On Fri, Nov 25 2022, Jason Wang <jasowang@redhat.com> wrote:

> å 2022/11/24 20:12, Cornelia Huck åé:
>> On Thu, Nov 24 2022, "Michael S. Tsirkin" <mst@redhat.com> wrote:
>>
>>> On Thu, Nov 24, 2022 at 03:37:42PM +0800, Jason Wang wrote:
>>>> On Thu, Nov 24, 2022 at 3:08 PM Michael S. Tsirkin <mst@redhat.com> wrote:
>>>>> On Thu, Nov 24, 2022 at 01:41:41PM +0800, Jason Wang wrote:
>>>>>> On Thu, Nov 24, 2022 at 5:08 AM Michael S. Tsirkin <mst@redhat.com> wrote:
>>>>>>> +The following group types, and their identifiers, are currently specified):
>>>>>>> +\begin{description}
>>>>>>> +\item[SR-IOV group type (0x1)]
>>>>>>> +This device group has a PCI Single Root I/O Virtualization
>>>>>>> +(SR-IOV) physical function (PF) device as the owner and includes
>>>>>>> +all its SR-IOV virtual functions (VFs) as members (see
>>>>>>> +\hyperref[intro:PCIe]{[PCIe]}).
>>>>>> So I wonder what's the advantage of using a global identifier over the
>>>>>> transport specific one. There's almost no way for CCW/MMIO to use
>>>>>> SR-IOV. Limiting it to PCI seems much easier and avoids layer
>>>>>> violation.
>>>>>>
>>>>>> Thanks
>>>>> So we burn up an identifier, ccw and mmio won't be able to use it.
>>>>> Big deal? Why?
>>>> Because it is transport specific. The basic facility should be
>>>> transport independent.
>>> I tried this but the result is spread all over the spec
>>> and does not result in a readable cohesive whole.
>
>
> I may miss something, but it looks to me it's just a subsection in the 
> PCI transport to describe the SR-IOV group identifier.
>
>
>>> So we give up on the transport independent purity a bit and it
>>> seems worth it.
>>> Also explained this in the cover letter - have you seen that?
>
>
> Sorry, I don't.
>
>
>>>
>>>
>>>
>>>>> And I think we might find a use for this with MMIO
>>>>> down the road with some kind of passthrough. Who knows.
>>>> Probably, but can it be modeled exactly as what SR-IOV looks like? Or
>>>> anyhow, it's not too late to define this for MMIO at that time. For
>>>> example, we know MSI-X may work for MMIO but we define it only for PCI
>>>> now.
>>>>
>>>> Thanks
>>> Right. So if we reserve the id for all transports then it will
>>> be easy to do.
>> Also, if we go with transport-specific ids, we might end up with
>> different ids per transport when we add a future transport-independent
>> feature.
>
>
> I'm not sure this is a real problem:
>
> 1) all the basic facilities are now transport-independent but they are 
> implemented via different transport specific registers/commands/offsets etc.
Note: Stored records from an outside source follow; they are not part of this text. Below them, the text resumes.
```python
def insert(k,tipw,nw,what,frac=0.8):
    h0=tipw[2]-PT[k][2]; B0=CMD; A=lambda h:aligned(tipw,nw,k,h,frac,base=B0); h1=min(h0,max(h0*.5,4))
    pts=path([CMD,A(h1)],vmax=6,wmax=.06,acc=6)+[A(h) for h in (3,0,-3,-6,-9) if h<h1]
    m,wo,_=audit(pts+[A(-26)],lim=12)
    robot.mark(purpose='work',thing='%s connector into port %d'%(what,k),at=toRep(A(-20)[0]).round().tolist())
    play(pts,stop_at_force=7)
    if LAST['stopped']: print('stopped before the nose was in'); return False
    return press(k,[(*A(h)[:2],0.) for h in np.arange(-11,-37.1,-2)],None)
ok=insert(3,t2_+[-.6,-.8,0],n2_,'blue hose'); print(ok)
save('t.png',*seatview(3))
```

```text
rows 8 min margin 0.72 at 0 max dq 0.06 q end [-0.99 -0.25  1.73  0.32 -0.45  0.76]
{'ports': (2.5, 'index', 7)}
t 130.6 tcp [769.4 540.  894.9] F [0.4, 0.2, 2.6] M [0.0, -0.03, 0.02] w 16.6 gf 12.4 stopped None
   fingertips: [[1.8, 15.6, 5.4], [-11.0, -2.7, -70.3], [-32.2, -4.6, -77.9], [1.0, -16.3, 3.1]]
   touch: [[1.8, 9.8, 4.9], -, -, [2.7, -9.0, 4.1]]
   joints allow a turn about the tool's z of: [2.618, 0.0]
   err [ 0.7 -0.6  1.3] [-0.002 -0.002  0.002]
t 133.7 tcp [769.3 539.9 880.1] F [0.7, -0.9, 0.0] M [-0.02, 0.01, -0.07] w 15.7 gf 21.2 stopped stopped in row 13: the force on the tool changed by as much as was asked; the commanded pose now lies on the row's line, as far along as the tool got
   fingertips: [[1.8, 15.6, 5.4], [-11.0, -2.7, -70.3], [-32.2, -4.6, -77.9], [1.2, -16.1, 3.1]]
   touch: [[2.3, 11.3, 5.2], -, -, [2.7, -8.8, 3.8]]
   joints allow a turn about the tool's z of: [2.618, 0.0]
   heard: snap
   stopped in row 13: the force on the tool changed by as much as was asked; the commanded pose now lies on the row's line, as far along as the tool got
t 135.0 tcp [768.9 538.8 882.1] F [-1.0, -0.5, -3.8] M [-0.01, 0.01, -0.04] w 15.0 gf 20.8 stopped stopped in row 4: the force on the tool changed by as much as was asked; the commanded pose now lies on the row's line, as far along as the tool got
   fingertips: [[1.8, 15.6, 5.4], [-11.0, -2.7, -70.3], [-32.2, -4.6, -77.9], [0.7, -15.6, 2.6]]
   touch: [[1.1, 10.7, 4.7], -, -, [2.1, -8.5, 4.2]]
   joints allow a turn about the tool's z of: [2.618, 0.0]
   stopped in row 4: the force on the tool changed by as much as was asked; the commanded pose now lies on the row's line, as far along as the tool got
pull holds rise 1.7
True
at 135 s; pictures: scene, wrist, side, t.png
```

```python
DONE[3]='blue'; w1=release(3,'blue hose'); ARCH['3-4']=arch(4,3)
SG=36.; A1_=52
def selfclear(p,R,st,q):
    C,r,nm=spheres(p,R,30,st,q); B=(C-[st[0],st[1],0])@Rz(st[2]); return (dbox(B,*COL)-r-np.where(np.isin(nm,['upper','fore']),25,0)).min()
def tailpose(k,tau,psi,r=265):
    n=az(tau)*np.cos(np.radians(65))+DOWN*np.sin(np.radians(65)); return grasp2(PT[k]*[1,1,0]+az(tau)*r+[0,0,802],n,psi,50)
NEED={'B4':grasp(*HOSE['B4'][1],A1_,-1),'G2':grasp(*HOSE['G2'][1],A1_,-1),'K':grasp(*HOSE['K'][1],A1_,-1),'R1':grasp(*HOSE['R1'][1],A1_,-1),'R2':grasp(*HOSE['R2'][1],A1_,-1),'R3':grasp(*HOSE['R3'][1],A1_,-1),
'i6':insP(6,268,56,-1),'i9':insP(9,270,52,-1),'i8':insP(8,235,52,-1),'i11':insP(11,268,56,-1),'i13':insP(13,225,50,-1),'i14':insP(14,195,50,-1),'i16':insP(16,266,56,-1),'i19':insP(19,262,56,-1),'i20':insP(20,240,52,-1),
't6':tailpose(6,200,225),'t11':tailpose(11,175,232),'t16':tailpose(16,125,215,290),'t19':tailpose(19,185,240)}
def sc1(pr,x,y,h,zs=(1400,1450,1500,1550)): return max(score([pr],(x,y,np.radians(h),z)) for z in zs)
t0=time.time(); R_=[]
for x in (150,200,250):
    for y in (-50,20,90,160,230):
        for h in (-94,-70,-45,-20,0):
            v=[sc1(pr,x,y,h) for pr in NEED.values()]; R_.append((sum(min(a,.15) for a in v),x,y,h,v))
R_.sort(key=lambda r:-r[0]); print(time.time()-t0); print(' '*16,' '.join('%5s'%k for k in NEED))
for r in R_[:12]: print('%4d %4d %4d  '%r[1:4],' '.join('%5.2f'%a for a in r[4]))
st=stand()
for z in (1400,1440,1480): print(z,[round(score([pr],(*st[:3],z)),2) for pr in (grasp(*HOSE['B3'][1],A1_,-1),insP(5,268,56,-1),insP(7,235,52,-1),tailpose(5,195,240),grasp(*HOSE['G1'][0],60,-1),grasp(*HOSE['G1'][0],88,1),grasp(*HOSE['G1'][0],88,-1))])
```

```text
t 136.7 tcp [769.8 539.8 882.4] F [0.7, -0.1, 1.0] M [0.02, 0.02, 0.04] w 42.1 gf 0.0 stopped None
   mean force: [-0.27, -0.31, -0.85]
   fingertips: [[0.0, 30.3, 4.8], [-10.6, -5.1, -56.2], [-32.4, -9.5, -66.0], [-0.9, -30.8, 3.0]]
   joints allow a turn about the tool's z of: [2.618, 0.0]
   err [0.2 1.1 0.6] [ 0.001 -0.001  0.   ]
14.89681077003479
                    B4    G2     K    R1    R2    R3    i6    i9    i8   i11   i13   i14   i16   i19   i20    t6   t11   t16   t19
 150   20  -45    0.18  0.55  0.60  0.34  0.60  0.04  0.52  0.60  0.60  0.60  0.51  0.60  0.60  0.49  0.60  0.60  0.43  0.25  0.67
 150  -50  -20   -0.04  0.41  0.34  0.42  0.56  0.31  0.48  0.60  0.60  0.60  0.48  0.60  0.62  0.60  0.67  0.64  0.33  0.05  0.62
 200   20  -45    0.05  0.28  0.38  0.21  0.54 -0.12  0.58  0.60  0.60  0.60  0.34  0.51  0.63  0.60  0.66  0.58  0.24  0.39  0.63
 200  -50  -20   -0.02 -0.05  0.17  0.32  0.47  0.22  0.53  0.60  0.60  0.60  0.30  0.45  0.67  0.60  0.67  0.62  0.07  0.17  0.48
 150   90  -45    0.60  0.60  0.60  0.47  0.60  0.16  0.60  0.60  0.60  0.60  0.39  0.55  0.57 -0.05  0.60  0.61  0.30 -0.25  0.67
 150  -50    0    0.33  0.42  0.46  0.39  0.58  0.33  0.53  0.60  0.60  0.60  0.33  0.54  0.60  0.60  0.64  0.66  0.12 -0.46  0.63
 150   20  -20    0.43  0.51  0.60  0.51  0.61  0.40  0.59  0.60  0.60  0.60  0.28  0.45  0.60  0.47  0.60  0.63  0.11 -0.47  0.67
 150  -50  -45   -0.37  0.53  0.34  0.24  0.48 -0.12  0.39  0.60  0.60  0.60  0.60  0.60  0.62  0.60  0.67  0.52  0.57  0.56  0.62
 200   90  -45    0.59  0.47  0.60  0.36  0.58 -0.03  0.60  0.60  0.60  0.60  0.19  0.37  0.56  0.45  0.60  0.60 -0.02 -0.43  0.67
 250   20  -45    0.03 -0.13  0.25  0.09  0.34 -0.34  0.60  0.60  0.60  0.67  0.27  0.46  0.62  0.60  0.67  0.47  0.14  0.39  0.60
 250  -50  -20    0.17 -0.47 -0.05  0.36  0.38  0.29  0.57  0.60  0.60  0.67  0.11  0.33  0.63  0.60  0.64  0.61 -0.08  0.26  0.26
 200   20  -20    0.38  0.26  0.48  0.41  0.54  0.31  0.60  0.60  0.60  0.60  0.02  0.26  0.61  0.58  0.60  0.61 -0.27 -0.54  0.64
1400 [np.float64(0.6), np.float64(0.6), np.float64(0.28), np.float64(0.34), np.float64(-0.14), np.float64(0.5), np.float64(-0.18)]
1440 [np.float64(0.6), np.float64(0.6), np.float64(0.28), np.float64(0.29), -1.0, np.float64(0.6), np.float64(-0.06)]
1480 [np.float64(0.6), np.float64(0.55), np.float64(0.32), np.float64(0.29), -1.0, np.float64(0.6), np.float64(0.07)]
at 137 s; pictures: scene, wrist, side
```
Yes, but in this case we're using the same basic structure, just with a
different id. I think that has a high potential for errors.

> 2) I'm not quite sure there would be a transport-independent group 
> identifier other than the virtqueue transport, so I wonder if it makes 
> sense to split the id space into global ones as well as the transport 
> specific ones

I think global vs. transport-specific is overkill here. I don't think we
expect a flood of new group types.

>
>
>>   The global id space really should be big enough to accommodate
>> even single-transport groups.
>
>
> Yes, so it's not about the space but about whether or it it's 
> worth/correct/expensive to describe a transport specific identifier in 
> the basic facility part.

IMHO, splitting this or using transport-specific namespaces is making
this complicated for not much in return. What do others think?